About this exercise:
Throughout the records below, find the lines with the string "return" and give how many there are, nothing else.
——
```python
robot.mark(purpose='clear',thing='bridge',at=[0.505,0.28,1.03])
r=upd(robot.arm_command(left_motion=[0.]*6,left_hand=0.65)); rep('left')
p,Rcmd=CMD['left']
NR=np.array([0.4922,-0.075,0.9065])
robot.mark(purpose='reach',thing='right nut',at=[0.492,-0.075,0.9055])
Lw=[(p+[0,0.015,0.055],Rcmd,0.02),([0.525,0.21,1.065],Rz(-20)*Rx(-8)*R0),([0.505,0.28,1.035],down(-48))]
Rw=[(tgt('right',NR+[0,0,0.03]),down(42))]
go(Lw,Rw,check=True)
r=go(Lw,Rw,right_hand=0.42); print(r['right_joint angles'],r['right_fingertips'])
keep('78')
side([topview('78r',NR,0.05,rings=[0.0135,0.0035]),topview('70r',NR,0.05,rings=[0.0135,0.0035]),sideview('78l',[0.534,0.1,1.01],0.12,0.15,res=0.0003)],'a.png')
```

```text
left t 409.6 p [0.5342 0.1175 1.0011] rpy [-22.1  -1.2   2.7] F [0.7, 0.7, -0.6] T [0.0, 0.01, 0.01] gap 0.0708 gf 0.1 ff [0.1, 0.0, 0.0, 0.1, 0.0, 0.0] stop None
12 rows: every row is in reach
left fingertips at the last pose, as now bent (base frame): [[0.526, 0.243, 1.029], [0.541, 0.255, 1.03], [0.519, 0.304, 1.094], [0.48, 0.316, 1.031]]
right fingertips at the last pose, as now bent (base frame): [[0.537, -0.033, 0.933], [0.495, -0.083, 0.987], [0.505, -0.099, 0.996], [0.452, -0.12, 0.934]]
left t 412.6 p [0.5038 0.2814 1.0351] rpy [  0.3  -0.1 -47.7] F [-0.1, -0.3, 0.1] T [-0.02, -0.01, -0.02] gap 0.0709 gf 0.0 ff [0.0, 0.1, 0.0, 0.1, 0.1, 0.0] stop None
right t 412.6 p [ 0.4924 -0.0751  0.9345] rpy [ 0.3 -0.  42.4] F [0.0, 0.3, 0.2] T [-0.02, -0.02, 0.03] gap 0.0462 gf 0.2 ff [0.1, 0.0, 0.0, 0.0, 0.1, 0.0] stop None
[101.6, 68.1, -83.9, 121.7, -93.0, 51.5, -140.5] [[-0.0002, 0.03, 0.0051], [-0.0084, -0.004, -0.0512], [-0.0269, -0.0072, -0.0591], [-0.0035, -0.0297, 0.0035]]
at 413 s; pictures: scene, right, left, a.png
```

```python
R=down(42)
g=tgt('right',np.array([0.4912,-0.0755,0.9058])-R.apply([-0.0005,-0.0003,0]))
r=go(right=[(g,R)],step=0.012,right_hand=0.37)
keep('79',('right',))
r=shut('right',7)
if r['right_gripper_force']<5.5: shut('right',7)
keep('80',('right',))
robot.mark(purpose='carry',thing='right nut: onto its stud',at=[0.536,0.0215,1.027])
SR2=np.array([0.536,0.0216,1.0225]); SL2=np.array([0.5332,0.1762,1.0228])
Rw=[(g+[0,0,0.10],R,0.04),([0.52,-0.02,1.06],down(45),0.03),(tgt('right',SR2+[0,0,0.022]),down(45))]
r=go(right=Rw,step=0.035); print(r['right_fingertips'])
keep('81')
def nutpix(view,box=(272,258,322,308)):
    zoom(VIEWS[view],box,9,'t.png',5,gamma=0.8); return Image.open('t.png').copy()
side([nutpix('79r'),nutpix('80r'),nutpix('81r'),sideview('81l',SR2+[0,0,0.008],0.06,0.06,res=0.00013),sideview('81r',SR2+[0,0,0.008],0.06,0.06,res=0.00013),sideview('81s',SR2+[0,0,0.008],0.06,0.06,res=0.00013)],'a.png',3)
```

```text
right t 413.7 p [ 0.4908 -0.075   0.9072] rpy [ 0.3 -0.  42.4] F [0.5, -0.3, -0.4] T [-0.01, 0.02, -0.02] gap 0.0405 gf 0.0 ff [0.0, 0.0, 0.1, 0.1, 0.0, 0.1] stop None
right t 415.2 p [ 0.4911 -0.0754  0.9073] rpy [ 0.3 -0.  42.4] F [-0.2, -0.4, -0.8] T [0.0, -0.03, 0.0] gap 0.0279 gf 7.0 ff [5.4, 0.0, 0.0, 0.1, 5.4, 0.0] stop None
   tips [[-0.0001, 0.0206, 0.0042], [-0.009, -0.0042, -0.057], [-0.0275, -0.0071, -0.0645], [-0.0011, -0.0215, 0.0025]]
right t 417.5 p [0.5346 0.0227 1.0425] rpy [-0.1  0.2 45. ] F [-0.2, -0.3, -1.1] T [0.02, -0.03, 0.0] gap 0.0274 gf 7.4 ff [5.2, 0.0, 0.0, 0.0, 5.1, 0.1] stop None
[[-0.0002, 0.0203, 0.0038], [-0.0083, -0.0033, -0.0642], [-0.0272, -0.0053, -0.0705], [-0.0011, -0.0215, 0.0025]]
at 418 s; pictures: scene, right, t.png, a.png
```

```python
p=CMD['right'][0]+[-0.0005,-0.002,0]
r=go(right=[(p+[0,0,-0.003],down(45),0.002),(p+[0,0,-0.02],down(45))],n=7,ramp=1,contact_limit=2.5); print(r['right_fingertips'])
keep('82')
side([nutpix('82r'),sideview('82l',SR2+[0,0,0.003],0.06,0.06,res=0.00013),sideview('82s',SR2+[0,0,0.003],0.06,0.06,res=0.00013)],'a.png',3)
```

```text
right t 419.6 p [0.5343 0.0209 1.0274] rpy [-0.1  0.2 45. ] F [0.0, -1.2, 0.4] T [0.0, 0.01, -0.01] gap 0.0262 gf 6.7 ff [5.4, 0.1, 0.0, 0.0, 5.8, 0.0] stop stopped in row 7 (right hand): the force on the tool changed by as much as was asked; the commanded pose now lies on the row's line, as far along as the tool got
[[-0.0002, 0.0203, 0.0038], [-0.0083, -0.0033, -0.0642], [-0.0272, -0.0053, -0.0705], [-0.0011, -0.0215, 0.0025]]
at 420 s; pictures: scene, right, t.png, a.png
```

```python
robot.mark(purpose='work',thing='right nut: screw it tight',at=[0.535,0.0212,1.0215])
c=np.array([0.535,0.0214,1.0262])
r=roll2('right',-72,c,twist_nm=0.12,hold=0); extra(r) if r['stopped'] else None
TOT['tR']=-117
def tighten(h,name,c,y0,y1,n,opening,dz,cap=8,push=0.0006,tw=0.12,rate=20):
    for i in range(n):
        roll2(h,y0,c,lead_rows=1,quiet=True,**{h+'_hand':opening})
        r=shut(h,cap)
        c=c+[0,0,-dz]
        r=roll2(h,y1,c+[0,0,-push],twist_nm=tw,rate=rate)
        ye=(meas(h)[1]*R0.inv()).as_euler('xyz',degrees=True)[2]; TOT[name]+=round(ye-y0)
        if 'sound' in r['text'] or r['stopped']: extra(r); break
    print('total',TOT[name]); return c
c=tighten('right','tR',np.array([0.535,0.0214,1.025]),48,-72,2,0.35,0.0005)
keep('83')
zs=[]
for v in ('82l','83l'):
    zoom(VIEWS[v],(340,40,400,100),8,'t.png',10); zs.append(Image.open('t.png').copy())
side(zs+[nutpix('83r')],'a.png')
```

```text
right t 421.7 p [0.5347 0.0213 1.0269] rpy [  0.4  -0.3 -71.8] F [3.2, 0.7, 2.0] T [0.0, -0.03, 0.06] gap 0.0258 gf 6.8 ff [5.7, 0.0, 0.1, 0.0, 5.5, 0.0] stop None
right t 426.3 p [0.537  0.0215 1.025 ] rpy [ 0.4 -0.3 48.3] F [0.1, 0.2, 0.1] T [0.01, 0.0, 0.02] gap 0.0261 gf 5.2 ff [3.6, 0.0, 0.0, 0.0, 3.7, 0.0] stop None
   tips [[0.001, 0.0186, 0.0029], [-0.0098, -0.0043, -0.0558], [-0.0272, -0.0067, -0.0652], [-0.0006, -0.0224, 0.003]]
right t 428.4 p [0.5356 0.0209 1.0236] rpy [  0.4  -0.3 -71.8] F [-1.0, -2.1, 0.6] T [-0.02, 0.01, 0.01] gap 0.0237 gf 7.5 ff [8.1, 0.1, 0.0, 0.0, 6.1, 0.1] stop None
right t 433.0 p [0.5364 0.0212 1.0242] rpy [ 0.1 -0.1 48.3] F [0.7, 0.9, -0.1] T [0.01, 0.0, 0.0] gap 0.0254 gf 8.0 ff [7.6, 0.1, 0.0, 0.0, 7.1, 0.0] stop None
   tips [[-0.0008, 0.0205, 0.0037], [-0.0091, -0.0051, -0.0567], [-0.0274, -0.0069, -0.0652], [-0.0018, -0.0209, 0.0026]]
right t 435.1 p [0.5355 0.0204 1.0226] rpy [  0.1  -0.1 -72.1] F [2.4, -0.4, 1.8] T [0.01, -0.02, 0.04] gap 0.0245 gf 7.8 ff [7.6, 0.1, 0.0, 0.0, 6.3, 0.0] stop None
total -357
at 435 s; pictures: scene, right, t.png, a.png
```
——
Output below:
2